'Destrucción masiva': La masacre de los espías españoles a los que ninguneó Aznar
Destrucción masiva, nuestro hombre en Bagdad, escrita por Fernando Rueda y publicada por Roca Editorial, es la historia humana desconocida de dos espías, Alberto Martínez y José Antonio Bernal, destinados a Irak en el año 2000. Hicieron grandes fuentes (gobierno, Mujabarat, chiitas…), la policía política de Sadam les tenía muy controlados, pero a pesar de todo se la jugaron.
Tras los atentados del 11-S de 2001, Bush invadió Afganistán y se lanzó a por Irak. Le apoyaron el inglés Blair y el español Aznar. Los primeros meses de 2003 –la invasión fue en marzo–, el mundo vive una “posverdad” –“Distorsión deliberada de una realidad que manipula creencias y emociones con el fin de influir en la opinión pública y en las actitudes sociales” –, en la que el hecho de que algo aparente ser verdad es más importante que la propia verdad. Y también aparecen por primera vez lo que ahora llamamos “hechos alternativos”, que a diferencia de las mentiras en general, tienen detrás un potente aparato propagandístico que los respalda.

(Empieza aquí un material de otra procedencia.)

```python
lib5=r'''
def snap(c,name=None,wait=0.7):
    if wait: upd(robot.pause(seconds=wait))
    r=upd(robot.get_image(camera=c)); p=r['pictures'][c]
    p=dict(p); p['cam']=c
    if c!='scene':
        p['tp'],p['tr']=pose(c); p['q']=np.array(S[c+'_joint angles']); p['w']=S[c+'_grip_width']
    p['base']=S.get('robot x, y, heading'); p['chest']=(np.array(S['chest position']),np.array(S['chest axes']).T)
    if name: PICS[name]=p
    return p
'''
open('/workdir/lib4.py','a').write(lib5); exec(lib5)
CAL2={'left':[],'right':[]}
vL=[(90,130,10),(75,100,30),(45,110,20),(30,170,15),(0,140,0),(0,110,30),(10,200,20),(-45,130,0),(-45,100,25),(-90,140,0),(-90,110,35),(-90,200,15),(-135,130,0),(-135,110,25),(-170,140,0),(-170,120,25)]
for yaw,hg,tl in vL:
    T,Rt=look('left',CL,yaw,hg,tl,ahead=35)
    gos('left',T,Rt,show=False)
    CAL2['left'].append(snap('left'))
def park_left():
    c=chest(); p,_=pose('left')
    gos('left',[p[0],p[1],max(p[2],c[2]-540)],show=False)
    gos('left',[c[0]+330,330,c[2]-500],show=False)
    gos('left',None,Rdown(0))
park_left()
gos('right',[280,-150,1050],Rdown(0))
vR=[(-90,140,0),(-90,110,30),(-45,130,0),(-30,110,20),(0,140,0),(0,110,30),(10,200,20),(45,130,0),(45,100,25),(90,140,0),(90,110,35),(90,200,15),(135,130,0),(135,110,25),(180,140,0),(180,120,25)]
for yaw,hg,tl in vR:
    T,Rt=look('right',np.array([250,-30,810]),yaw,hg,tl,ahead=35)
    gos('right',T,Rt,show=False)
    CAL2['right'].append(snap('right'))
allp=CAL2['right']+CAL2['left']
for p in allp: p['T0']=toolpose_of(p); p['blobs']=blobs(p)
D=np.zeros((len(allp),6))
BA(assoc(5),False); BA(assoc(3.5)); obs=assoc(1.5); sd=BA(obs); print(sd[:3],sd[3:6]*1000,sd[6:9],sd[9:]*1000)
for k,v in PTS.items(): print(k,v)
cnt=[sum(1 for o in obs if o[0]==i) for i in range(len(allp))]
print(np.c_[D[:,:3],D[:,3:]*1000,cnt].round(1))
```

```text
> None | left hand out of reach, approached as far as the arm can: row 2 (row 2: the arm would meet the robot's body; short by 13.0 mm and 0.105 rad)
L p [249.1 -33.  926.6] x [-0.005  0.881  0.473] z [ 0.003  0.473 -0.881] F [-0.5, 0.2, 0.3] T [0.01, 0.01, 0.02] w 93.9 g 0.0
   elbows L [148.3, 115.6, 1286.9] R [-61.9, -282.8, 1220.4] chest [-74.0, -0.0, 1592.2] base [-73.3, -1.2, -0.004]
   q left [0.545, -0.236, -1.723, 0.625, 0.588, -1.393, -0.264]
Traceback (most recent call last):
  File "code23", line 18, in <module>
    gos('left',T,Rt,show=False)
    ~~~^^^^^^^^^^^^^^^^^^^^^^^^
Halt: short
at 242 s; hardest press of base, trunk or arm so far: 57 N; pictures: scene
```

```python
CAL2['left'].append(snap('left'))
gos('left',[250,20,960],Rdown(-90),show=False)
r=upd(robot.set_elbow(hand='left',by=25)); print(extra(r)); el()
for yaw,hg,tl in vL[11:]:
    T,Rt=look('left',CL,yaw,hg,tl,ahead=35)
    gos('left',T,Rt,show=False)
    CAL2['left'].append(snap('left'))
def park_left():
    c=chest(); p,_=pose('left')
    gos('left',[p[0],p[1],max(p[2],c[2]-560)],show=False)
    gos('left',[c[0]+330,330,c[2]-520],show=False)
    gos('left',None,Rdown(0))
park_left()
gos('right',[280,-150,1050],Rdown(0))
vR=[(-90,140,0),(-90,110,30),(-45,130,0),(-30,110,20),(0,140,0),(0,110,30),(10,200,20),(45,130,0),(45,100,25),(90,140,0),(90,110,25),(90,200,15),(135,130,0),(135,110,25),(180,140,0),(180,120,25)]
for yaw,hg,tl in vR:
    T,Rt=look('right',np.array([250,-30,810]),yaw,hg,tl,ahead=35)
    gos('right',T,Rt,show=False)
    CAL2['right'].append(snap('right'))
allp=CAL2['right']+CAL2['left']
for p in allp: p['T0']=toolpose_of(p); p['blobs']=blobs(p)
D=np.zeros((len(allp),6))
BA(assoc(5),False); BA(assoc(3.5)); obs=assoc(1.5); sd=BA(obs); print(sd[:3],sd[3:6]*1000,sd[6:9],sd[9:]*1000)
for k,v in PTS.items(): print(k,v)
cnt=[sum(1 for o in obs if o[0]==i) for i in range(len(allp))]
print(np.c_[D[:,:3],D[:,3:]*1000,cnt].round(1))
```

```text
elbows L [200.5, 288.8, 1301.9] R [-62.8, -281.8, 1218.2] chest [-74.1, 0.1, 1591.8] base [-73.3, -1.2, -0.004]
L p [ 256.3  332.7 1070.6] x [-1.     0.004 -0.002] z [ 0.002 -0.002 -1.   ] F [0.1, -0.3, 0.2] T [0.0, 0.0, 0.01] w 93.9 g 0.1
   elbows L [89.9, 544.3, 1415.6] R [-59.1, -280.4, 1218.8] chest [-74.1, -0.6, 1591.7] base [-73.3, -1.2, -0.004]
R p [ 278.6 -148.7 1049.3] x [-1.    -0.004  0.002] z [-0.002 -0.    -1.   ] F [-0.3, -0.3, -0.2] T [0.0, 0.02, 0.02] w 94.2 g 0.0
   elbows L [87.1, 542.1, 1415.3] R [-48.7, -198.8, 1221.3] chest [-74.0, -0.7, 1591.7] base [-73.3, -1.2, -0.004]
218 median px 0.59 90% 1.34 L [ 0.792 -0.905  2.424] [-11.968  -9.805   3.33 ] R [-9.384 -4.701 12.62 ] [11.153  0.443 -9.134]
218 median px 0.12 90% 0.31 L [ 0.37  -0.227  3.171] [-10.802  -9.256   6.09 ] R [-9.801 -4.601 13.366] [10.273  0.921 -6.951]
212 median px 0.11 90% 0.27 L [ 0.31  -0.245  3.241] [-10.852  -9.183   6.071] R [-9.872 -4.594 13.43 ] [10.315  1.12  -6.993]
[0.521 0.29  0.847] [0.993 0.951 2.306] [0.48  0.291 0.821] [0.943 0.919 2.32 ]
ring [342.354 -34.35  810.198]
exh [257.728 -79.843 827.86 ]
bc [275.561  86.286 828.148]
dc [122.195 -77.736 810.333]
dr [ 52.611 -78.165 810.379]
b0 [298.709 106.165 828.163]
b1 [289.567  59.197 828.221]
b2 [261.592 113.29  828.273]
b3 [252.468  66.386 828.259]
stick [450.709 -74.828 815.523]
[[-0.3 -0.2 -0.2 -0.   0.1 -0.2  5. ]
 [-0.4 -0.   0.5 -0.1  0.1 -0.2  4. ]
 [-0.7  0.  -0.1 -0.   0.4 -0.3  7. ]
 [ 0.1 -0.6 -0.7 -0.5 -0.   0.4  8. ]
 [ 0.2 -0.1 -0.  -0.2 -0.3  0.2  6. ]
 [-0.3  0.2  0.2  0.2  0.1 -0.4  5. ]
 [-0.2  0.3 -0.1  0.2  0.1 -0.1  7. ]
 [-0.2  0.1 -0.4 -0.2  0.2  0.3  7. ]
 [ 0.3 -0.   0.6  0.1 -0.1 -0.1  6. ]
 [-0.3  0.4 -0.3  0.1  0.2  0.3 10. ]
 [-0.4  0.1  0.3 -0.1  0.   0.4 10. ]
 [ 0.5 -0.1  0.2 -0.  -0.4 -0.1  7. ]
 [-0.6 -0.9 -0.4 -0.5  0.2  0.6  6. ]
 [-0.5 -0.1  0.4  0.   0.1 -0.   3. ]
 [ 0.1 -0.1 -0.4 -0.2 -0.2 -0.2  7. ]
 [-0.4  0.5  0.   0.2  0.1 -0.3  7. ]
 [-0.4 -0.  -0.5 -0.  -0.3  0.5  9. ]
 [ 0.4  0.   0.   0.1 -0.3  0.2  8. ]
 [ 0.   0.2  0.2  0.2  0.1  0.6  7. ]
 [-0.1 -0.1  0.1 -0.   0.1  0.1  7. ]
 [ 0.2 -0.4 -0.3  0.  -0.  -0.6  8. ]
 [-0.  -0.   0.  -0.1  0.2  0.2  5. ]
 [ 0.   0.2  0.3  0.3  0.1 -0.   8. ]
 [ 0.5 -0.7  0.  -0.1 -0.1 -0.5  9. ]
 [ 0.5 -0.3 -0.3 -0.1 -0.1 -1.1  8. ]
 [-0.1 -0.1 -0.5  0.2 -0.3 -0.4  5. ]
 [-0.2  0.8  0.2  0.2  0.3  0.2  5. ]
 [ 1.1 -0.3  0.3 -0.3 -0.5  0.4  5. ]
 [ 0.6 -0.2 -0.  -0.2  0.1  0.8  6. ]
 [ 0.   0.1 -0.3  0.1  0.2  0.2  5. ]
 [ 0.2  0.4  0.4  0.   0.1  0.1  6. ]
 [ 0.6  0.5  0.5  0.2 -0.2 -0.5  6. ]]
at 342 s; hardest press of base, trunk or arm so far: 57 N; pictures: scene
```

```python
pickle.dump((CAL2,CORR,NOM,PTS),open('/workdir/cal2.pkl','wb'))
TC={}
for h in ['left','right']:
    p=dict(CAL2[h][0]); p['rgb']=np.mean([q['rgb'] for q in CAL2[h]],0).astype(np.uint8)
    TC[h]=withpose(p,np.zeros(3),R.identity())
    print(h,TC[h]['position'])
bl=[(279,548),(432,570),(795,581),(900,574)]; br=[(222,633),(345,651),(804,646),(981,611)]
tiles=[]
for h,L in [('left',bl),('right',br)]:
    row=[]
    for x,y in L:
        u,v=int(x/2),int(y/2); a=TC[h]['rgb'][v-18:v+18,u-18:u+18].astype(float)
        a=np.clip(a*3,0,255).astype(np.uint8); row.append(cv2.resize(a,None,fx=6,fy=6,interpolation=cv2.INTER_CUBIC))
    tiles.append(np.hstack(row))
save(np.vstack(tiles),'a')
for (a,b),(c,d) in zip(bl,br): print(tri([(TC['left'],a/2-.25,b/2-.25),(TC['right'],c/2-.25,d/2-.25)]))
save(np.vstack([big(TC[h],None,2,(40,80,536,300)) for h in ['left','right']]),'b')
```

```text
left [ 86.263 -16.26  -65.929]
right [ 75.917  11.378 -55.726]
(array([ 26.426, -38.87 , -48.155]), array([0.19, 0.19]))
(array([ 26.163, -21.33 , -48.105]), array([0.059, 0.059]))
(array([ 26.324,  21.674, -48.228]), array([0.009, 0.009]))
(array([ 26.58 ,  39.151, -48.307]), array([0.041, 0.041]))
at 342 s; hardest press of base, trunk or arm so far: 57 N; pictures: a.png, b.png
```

Bush, Blair y Aznar, el trío de las Azores, pusieron toda la carne en el asador antes del ataque. El presidente español habló en varias televisiones, el Parlamento y en prensa: “El régimen iraquí tiene armas de destrucción masiva”.
Lo defendió a pesar de que sus dos espías en Bagdad informaron de que los fundamentos alegados para el ataque eran falsos: Sadam carecía de armas de destrucción masiva y Bin Laden no tenía ninguna relación con Sadam. El Gobierno de Aznar prefirió hacer caso a los informes –falsos– de la CIA y el MI6.
Tras el éxito de la invasión, España envió 1300 soldados y el CNI amplió su presencia con cuatro agentes dedicados a evitar atentados contra esas tropas. El 10 de octubre Bernal fue asesinado en la puerta de su casa por los chiitas. Un mes después, ocurrió la peor desgracia en la historia del servicio de inteligencia español. Este es un avance de Destrucción masiva, nuestro hombre en Bagdad:
Capítulo 50
Irak, 29 de noviembre de 2003
Se levantaron temprano con la intención de estirar el día, cumplir los objetivos planeados y estar de regreso en sus bases antes de que oscureciera. Su estado de ánimo era alto. El de los veteranos, porque la presencia de los nuevos les había traído un chorro de aire fresco. Y el de estos, porque estaban teniendo la sensación de compartir una excursión con viejos amigos.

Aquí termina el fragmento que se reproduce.